Seniorita
Forum Üyesi
Osmanlı - Babürlü İlişkileri
Kuruluşu XVI. yüzyılın ilk çeyreğinde gerçekleşen Babürlü Devleti kısa sürede o çağların en büyük devletlerinden birisi haline gelmiş ve bütün Hindistan alt kıtasının neredeyse tamamına hakim olmuştur. Devletin ismi hakkında bir mutabakat yoktur. Doğu literatüründe ve bizde devletin kurucusu olan Babür Timur'un soyundan geldiği için Timur'un nisbesi makamındaki Gürkani adıyla da anılmaktadır. Aynı şekilde bizzat Hind Müslüman belgelerinde bu devlete Çağatay Devleti şeklinde de atıflar mevcuttur. Batı da ise yanlış bir şekilde bu devlet Moğol Devleti olarak anılagelmiştir. Bunun sebebi Hindistan'a kuzeyden gelen tehditler genel olarak Moğol olarak nitelendiği için tabiatıyla Babür'ün orduları da bu şekilde anılmış ve yerli literatüre bu adla geçmiştir. Hindistan'a gelen ilk Avrupalılar öncelikle güneyde, Gucarat bölgesinde yaşayan halkla temasa geçtiklerinden dolayı Babürlüleri onların diliyle nitelemişler, böylece Moğol ifadesi Batı literatürüne de geçmiştir. Şüphesiz Babürlülerin Türk soyundan oldukları herkesçe bilinmektedir. Bununla birlikte bir galat olarak literatüre geçen Moğol ifadesinden bir türlü vazgeçilememiş, ancak zamanla Babürlülerin gerçek Moğollardan farklılıklarını belirtmek gayesiyle bu terim Mughal olarak yumuşatılmıştır. Bu bakımdan Batılı kaynaklarda Babürlüler için kullanıla gelen Mughal kelimesini kesinlikle Moğollarla karıştırmamak gerekmektedir.1
Timur'un beşinci kuşak torunu olan Babür XVI. yüzyılın başlarında Kabil merkezli küçük bir sultanlığı idare ediyordu. Büyük bir askeri yeteneğe sahip olan ve aynı zamanda şiir ve edebiyatla ilgilenen Babür, yıllarca Timurluların eski başkenti Semarkand'ı ele geçirmeye çalışmış, fakat geçici bir kaç başarının dışında buna muvaffak olamamıştı. Nihayet 1511-12 deki sonuçsuz girişimlerinin akabinde Özbeklere karşı mücadele etmektense Hindistan taraflarına yönelmeye karar vermiş ve Kandehar'a yönelmişti. 1519'da Hindistan'a ilk seferini gerçekleştirdi ve Pencab bölgesinde bazı yerleri ele geçirdi. Bu sırada Hindistan'ın büyük bir kısmı Delhi sultanlarından İbrahim Ludi'nin hakimiyeti altında idi.

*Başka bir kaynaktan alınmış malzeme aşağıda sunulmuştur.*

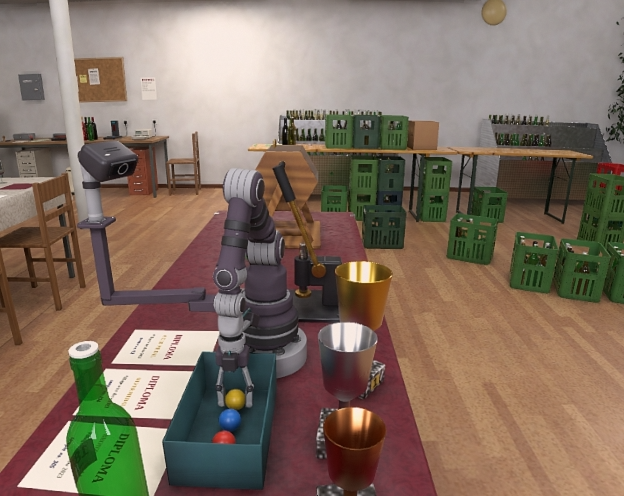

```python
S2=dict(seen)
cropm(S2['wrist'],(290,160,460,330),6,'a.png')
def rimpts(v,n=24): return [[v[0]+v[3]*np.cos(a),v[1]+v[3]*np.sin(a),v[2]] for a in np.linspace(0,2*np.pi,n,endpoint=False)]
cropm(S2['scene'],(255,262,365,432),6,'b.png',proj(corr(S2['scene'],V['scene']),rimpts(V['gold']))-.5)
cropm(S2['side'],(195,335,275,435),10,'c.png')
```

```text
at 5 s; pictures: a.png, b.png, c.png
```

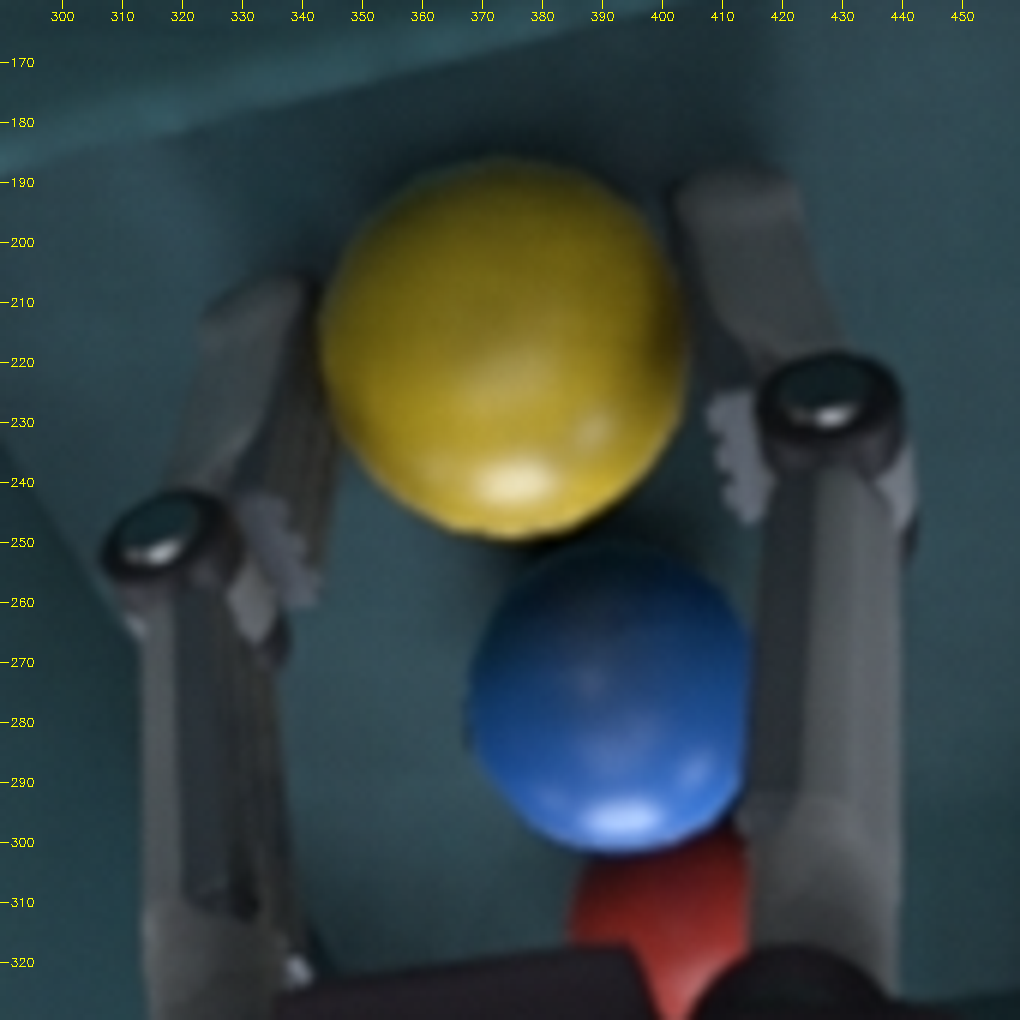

Babür Hindistan'da iken Kabil Özbeklerin saldırısına uğrayınca tekrar geriye döndü ve bir müddet daha Kabil'de kaldı 1525'de İbrahim Ludi'nin muhalifleri Babür'ü Hindistan'a davet edince güçlü bir orduyla tekrar Hindistan'a yönelen Babür 21 Nisan 1526'da 100.000 kişilik Ludi ordusunu mağlup ederek Delhi'ye girdi ve artık XIX. yüzyılın ortalarına kadar devam edecek Babürlü Türk Devleti'nin temellerini atmış oldu. Osmanlı Padişahı Kanuni'nin Macaristan seferine çıktığı günlere rastlayan Panipat Savaşı sayıca kendilerinden çok fazla bir orduya karşı kazanılan askeri başarıyla Babür'ün bu alandaki yeteneğini ortaya koyduğu gibi XVI. yüzyılda İslam tarihinin en önemli olaylarından birisi olma özelliğini de ihtiva etmektedir. Babür'ün ordusunun bu savaşta Osmanlı savaş teknikleri kullandığı ve bazı Osmanlıların Babür ordusunda hizmet verdiği de ayrıca bilinmektedir.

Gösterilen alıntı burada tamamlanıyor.